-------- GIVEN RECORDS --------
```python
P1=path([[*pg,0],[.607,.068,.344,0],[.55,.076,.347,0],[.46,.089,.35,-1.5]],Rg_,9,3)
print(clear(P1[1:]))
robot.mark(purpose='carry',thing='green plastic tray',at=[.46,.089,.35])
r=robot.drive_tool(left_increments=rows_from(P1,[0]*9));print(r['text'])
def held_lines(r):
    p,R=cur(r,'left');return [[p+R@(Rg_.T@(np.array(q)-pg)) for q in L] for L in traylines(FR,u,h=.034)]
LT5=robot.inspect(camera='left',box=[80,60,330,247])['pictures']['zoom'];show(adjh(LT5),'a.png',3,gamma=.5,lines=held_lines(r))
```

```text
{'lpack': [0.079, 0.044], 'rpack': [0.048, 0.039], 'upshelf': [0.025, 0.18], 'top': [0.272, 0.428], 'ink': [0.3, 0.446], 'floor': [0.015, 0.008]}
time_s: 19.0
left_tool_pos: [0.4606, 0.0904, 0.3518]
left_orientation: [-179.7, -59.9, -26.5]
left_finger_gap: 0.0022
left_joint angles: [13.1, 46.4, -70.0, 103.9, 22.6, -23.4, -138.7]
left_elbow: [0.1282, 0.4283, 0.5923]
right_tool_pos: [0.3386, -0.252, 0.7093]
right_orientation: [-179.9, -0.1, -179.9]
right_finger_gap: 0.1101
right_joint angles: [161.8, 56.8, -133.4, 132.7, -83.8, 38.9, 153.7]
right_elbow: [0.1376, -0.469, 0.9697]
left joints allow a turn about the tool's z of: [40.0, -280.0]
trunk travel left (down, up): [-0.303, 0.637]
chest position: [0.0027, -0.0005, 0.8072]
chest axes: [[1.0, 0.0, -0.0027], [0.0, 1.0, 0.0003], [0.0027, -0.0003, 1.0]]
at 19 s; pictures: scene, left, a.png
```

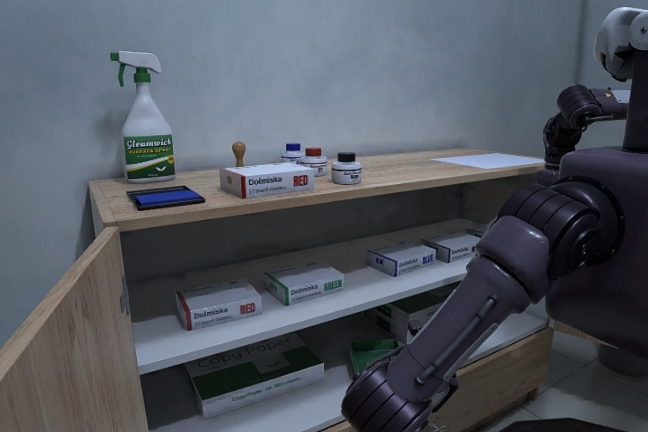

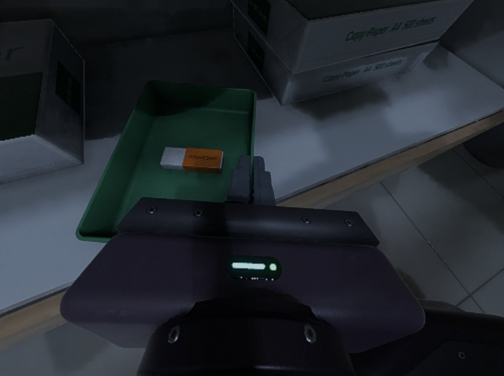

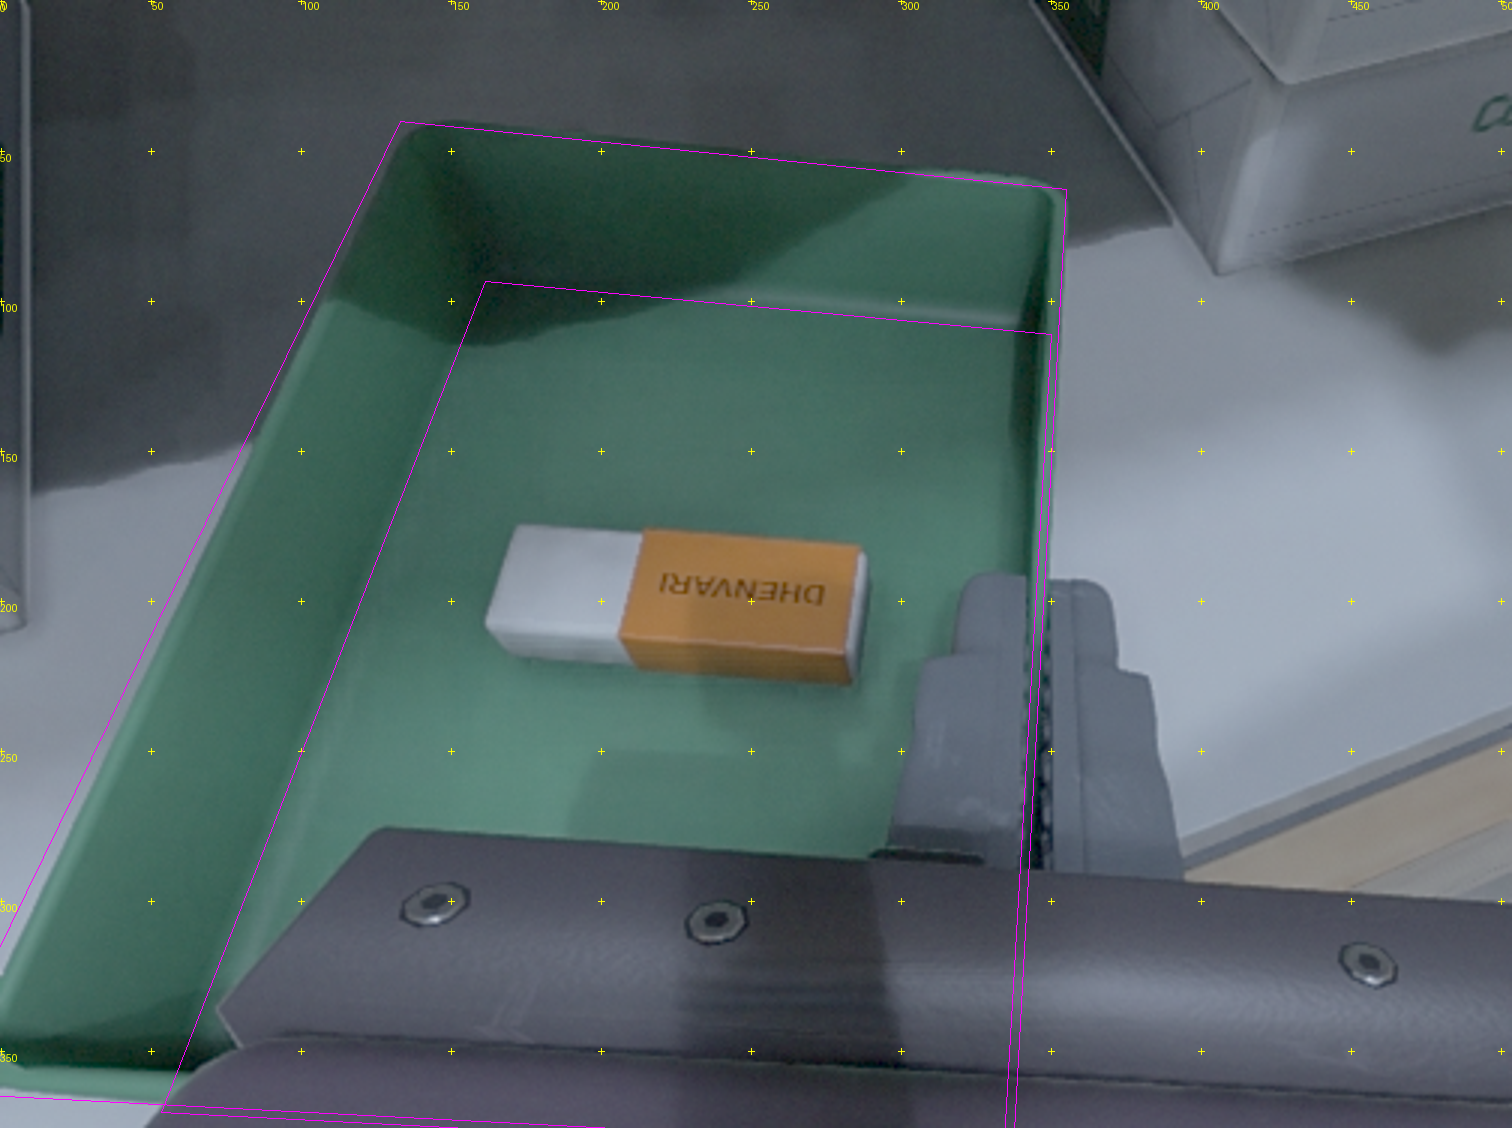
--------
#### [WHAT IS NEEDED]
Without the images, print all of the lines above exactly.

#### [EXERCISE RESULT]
```python
P1=path([[*pg,0],[.607,.068,.344,0],[.55,.076,.347,0],[.46,.089,.35,-1.5]],Rg_,9,3)
print(clear(P1[1:]))
robot.mark(purpose='carry',thing='green plastic tray',at=[.46,.089,.35])
r=robot.drive_tool(left_increments=rows_from(P1,[0]*9));print(r['text'])
def held_lines(r):
    p,R=cur(r,'left');return [[p+R@(Rg_.T@(np.array(q)-pg)) for q in L] for L in traylines(FR,u,h=.034)]
LT5=robot.inspect(camera='left',box=[80,60,330,247])['pictures']['zoom'];show(adjh(LT5),'a.png',3,gamma=.5,lines=held_lines(r))
```

```text
{'lpack': [0.079, 0.044], 'rpack': [0.048, 0.039], 'upshelf': [0.025, 0.18], 'top': [0.272, 0.428], 'ink': [0.3, 0.446], 'floor': [0.015, 0.008]}
time_s: 19.0
left_tool_pos: [0.4606, 0.0904, 0.3518]
left_orientation: [-179.7, -59.9, -26.5]
left_finger_gap: 0.0022
left_joint angles: [13.1, 46.4, -70.0, 103.9, 22.6, -23.4, -138.7]
left_elbow: [0.1282, 0.4283, 0.5923]
right_tool_pos: [0.3386, -0.252, 0.7093]
right_orientation: [-179.9, -0.1, -179.9]
right_finger_gap: 0.1101
right_joint angles: [161.8, 56.8, -133.4, 132.7, -83.8, 38.9, 153.7]
right_elbow: [0.1376, -0.469, 0.9697]
left joints allow a turn about the tool's z of: [40.0, -280.0]
trunk travel left (down, up): [-0.303, 0.637]
chest position: [0.0027, -0.0005, 0.8072]
chest axes: [[1.0, 0.0, -0.0027], [0.0, 1.0, 0.0003], [0.0027, -0.0003, 1.0]]
at 19 s; pictures: scene, left, a.png
```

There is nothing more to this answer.